I'm honestly not sure what to say to your seeming objection to my pointing out things based on my own experience. I mean, leaving aside that I've repeatedly acknowledged that things are going to be different for every group and every player, I'm not sure what else I could say. Certainly, I'm not making declarative statements about how things must be (like some other posters, which you seem to be fine with) or how they should be. If you find that my experiences don't match up with your own, that's only be expected, but it's foolishness to call that equivocating.
 

If the GM proposes a game without magic, there's always that one player who's got to play the last mage. And you know what? That's good. Before the game has even started we have a spark of conflict - we have the player getting involved in shaping the situation.
No, this is a player who wants to be a spotlight hog. If there was some other constraint, they'd want to be the exception to this, too.
 

Right… it’s got a plausible explanation.

I mean, the real reason is that Tolkien needed him to be that long-lived for the story.

Then he made him that way, and came up with an explanation.

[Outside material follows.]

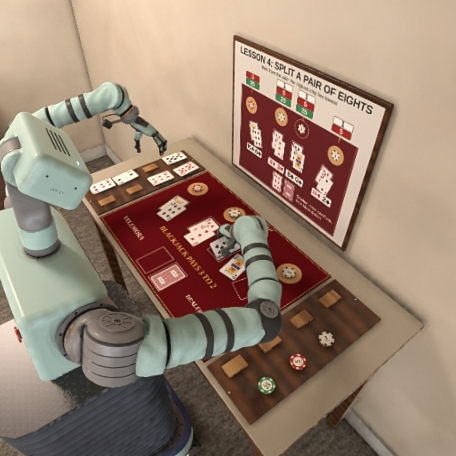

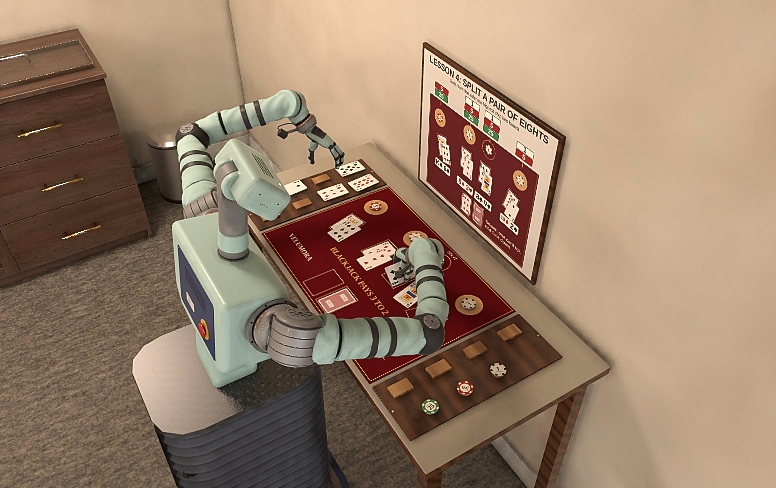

He didn’t just rely on the consistency of his world to inform that decision. And, as an author, was free to revise and iterate his ideas many times prior to publication, assigning some sense of chronological causation… it’s just not relevant.
I've found that people who don't actively write stories, or who haven't done so in the past, believe that if an author doesn't have it all figured out at the beginning then it's illegitimate. It makes no sense, but it's how many people think. If you come up with a reason after creating something or writing something, it's considered "cheating" by many. It is very weird and flies in the face of virtually any creative process.
 
Last edited:

I've found that people who don't actively write stories, or who haven't done so in the past, believe that if an author doesn't have it all figured out at the beginning then it's illegitimate. It makes no sense, but it's how many people think. If you come up with a reason after creating something or writing something, it's considered "cheating" by man. It is very weird and flies in the face of virtually any creative process.
For what it's worth, I've seen this too, and I've been equally puzzled. I've conversed with more than one author who's spoken fondly about "discovery writing" (as I've heard it called when they work out how things are unfolding as they're writing).
 

I feel like asking to be ‘the last mage’ in a world without magic is like asking to be ‘the last giant mech pilot’ in a regular game, it insinuates far too much about the world and that can’t just be brushed off by saying don’t think about it too hard, and if you’re asking to play it then i think either you didn’t read/listen/care about the world premise when it was being discussed or you misunderstood it, otherwise you wouldn’t be asking to be the mage in a magicless world.